In Kroatien sind im vergangenen Jahr 32'936 Kinder geboren worden – 361 mehr als 2024. Gleichzeitig ist jedoch auch die Zahl der legalen Schwangerschaftsabbrüche gestiegen. Dies geht aus dem aktuellen Gesundheitsstatistischen Jahrbuch des Kroatisches Institut für öffentliche Gesundheit (HZJZ) hervor.

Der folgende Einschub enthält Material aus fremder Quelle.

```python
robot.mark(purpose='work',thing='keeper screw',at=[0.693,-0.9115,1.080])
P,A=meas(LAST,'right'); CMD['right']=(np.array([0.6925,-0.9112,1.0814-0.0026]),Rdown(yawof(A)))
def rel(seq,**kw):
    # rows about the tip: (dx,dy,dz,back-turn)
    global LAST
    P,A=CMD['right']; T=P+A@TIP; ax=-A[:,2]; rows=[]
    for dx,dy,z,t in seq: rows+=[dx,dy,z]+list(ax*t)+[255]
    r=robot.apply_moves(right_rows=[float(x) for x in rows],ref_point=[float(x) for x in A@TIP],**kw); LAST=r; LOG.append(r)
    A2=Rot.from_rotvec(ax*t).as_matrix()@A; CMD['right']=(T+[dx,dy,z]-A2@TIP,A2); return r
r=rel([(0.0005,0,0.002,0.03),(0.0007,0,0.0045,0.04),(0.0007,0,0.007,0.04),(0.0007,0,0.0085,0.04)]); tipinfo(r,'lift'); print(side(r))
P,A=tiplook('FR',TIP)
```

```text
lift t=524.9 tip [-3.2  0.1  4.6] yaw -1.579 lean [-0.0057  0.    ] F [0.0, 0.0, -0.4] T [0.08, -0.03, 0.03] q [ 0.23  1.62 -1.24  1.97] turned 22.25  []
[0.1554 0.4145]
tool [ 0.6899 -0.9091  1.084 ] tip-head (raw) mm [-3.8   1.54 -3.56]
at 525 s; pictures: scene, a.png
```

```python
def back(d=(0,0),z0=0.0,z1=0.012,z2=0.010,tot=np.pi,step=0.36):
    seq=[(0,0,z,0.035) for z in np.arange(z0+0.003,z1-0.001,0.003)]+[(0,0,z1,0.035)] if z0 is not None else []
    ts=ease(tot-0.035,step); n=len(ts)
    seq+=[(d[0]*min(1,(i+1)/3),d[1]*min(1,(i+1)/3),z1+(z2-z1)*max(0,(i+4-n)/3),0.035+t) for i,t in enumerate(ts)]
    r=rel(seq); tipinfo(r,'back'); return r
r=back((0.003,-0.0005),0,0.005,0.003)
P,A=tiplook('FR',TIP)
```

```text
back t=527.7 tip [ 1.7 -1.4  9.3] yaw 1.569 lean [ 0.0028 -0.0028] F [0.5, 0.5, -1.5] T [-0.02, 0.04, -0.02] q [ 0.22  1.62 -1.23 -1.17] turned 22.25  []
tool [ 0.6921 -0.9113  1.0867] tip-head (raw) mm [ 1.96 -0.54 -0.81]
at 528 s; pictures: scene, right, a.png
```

Trotz des leichten Anstiegs bei den Geburten bleibt die langfristige demografische Entwicklung negativ. Im Vergleich zu 2015 wurden im vergangenen Jahr 4'316 Kinder weniger geboren.
Die meisten Geburten verzeichneten das Universitätsklinikum Split mit mehr als 4'000 sowie das Universitätsklinikum Zagreb mit rund 3'000 Neugeborenen. Insgesamt kamen 474 Zwillingspaare und zwei Drillingsgeburten zur Welt.
Rund 35 Prozent der Mütter waren zwischen 30 und 34 Jahren alt, knapp 29 Prozent zwischen 25 und 29 Jahren. Ausserdem wurden sieben Geburten von Mädchen unter 15 Jahren sowie acht Geburten von Frauen über 50 Jahren registriert.
Der Anteil der Kaiserschnittgeburten steigt weiter an. Im Jahr 2025 wurde nahezu jede dritte Geburt (29,7 Prozent) per Kaiserschnitt durchgeführt. 2018 lag dieser Anteil noch bei 24,4 Prozent.
Laut dem Jahrbuch wurden 2025 insgesamt 8'563 Schwangerschaftsabbrüche und Schwangerschaftsbeendigungen registriert. Darunter waren 1'759 Fehlgeburten, 3'170 legale Schwangerschaftsabbrüche sowie 3'634 weitere Schwangerschaftsbeendigungen, darunter Eileiterschwangerschaften.
Im Vergleich zum Vorjahr nahm die Zahl der legalen Schwangerschaftsabbrüche um 342 Fälle zu.
Die meisten legalen Schwangerschaftsabbrüche wurden in der Stadt Zagreb (501) registriert, gefolgt von der Gespanschaft Primorje-Gorski kotar (273), Istrien (249) und der Gespanschaft Zagreb (216). Die meisten Eingriffe erfolgten am Universitätsklinikum Zagreb, am Universitätsklinikum Rijeka sowie in den Krankenhäusern von Pula und Karlovac.
Im vergangenen Jahr wurden 206 legale Schwangerschaftsabbrüche bei Jugendlichen unter 19 Jahren registriert, darunter drei Fälle bei Mädchen unter 15 Jahren. Die grösste Gruppe der Frauen, die sich für einen legalen Schwangerschaftsabbruch entschied, war zwischen 30 und 39 Jahren alt.
Mehr als ein Drittel der Frauen, bei denen 2025 eine Fehlgeburt oder ein Schwangerschaftsabbruch verzeichnet wurde, hatte zuvor noch kein Kind geboren. Knapp zwei Drittel hatten bereits ein oder mehrere Kinder.